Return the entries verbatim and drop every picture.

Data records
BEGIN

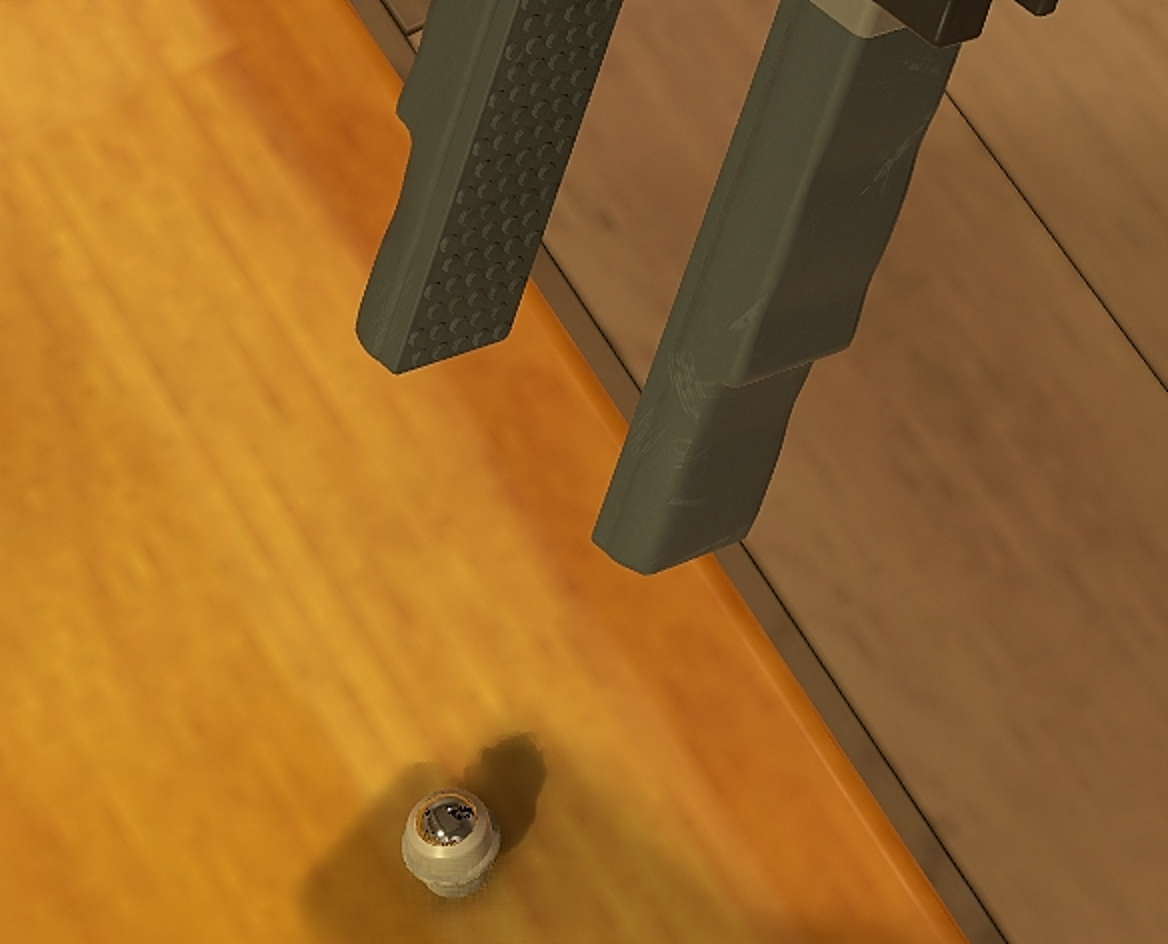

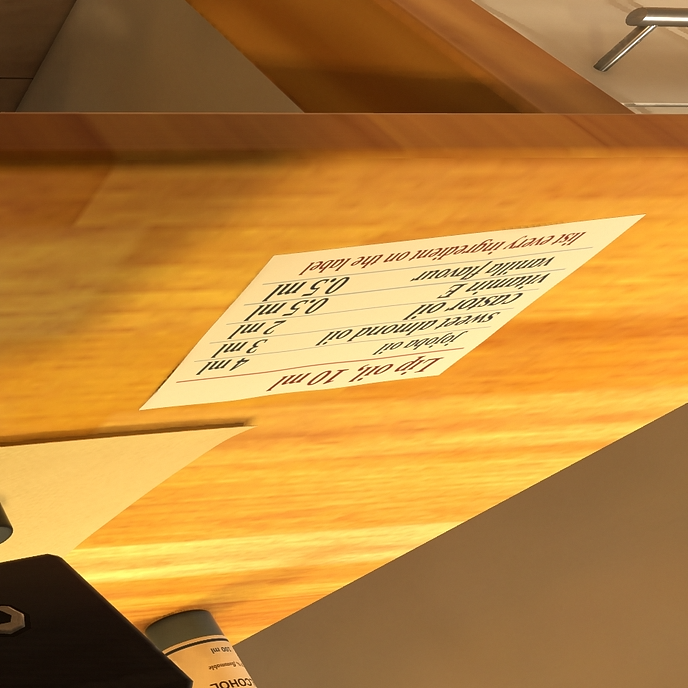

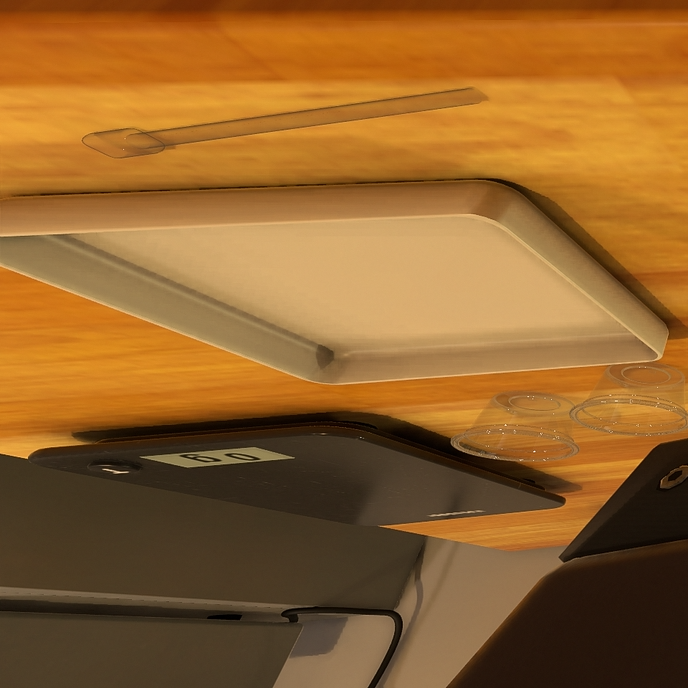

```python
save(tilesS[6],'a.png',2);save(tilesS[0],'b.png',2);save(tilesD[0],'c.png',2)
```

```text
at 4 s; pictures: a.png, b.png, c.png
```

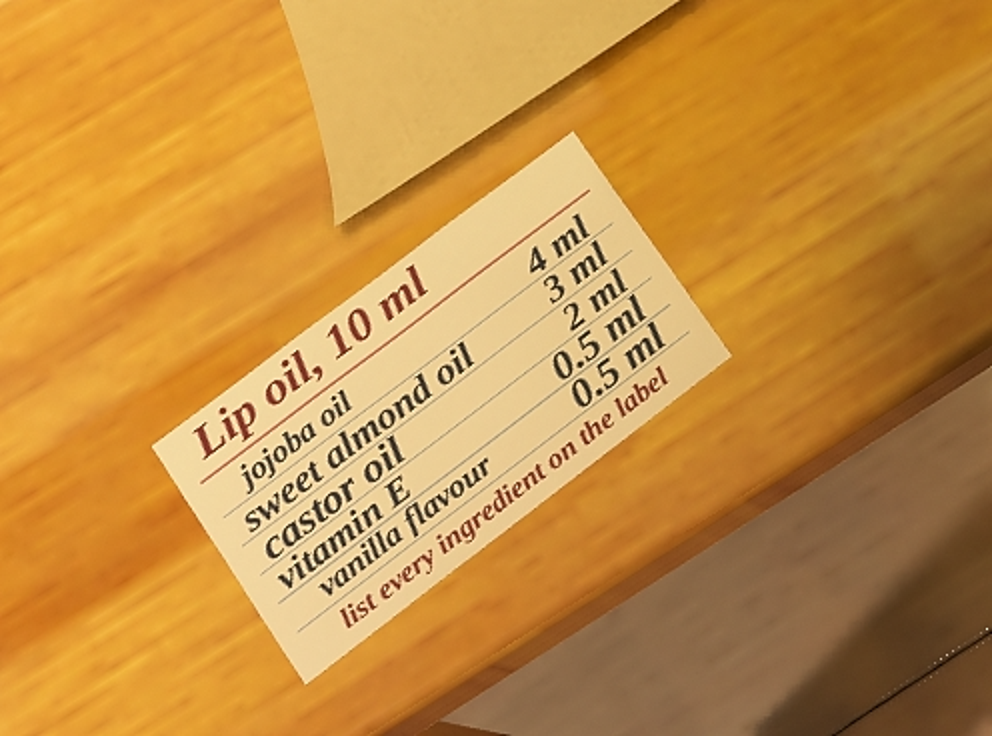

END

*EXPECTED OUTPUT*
```python
save(tilesS[6],'a.png',2);save(tilesS[0],'b.png',2);save(tilesD[0],'c.png',2)
```

```text
at 4 s; pictures: a.png, b.png, c.png
```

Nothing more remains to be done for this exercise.